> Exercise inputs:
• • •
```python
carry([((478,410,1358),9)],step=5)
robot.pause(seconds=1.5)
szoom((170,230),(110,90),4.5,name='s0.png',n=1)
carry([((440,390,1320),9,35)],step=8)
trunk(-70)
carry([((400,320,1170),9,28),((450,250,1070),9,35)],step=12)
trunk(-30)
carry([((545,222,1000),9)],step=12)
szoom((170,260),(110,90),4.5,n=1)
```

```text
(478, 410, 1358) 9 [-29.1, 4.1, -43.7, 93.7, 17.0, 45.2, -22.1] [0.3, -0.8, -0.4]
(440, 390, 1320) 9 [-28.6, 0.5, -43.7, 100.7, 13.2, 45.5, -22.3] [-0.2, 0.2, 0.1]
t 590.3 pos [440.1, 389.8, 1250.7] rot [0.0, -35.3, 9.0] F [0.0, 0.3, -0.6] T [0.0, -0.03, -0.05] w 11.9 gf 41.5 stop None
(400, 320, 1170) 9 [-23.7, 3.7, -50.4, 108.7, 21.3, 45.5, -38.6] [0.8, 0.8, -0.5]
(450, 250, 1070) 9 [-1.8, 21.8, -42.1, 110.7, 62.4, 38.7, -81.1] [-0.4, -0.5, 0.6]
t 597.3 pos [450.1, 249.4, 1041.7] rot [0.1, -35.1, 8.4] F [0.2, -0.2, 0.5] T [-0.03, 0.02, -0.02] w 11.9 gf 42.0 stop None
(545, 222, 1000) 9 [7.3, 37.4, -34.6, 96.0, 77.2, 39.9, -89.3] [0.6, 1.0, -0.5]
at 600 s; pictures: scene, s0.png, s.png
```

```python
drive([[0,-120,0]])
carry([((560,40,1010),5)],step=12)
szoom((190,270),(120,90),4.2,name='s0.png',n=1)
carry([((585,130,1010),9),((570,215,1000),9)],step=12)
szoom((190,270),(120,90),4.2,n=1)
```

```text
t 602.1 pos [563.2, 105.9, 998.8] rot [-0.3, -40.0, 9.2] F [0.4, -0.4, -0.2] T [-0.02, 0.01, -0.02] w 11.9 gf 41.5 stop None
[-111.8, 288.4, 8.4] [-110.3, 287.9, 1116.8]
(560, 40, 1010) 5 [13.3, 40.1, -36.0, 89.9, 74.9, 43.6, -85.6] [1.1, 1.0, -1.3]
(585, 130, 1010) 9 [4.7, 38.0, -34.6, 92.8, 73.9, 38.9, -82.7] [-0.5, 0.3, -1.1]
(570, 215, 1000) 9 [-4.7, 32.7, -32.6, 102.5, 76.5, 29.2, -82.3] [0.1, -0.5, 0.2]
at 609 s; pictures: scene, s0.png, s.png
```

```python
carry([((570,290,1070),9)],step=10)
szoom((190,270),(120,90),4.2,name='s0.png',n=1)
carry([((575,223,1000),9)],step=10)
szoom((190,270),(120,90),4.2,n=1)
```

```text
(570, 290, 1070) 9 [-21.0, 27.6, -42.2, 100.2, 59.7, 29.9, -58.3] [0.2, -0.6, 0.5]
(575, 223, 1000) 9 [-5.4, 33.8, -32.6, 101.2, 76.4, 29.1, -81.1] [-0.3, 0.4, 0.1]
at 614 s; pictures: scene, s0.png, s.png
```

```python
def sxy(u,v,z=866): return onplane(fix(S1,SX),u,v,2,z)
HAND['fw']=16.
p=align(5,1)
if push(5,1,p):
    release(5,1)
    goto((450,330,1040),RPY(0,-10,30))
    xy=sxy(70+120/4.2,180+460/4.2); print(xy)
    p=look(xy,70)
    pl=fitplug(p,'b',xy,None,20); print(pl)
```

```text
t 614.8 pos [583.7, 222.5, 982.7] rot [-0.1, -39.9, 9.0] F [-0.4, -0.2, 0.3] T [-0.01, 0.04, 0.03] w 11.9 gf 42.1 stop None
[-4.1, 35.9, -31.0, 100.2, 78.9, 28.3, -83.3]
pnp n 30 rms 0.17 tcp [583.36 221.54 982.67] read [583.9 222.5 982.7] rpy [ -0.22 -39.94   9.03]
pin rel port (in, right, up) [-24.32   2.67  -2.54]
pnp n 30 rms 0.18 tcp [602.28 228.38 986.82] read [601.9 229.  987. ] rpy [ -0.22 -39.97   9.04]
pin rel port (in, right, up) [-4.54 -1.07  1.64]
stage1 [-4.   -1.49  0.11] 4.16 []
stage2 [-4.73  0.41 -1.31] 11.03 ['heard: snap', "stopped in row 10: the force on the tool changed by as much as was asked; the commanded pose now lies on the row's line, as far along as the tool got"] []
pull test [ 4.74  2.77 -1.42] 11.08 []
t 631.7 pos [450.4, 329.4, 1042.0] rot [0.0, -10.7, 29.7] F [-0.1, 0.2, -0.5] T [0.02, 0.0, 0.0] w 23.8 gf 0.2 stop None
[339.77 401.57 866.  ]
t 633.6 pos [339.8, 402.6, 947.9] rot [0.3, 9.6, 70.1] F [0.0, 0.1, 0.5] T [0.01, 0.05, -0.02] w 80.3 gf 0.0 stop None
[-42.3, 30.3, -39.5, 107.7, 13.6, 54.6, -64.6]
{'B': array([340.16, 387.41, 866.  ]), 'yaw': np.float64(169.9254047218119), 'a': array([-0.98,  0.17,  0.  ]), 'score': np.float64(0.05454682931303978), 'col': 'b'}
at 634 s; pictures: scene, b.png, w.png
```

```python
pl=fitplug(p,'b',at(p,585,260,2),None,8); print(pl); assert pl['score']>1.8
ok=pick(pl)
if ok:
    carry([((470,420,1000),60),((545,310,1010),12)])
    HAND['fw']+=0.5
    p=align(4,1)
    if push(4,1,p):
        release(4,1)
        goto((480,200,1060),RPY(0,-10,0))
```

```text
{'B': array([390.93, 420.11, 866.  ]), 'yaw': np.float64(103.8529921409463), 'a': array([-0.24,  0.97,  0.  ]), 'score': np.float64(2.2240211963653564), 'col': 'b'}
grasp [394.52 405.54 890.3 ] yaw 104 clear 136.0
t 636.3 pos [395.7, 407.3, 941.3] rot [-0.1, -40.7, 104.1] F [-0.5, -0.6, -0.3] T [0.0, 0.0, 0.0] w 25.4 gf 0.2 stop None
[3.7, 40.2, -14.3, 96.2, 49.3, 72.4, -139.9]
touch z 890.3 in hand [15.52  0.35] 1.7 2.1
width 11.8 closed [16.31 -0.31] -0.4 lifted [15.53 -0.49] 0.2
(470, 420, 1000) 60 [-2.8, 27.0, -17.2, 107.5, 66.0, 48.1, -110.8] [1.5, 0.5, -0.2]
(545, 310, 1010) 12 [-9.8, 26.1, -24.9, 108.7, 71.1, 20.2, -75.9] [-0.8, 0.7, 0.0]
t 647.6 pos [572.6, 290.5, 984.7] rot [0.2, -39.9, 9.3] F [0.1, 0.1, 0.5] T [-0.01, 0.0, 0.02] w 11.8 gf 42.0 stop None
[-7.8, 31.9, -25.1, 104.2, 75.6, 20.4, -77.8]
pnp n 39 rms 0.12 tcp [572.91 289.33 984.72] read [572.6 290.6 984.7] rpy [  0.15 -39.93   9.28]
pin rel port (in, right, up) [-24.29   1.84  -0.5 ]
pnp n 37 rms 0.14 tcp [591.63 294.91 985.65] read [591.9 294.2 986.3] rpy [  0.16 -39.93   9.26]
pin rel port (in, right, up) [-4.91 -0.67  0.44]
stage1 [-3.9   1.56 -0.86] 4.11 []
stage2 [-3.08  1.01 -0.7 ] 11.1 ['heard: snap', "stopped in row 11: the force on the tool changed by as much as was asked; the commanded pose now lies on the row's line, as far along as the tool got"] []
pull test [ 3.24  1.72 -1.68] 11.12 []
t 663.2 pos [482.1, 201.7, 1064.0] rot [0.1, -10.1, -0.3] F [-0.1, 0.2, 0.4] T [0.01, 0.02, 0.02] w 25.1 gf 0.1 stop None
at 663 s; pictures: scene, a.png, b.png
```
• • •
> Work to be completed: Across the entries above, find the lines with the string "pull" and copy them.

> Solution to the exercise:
pull test [ 4.74  2.77 -1.42] 11.08 []
pull test [ 3.24  1.72 -1.68] 11.12 []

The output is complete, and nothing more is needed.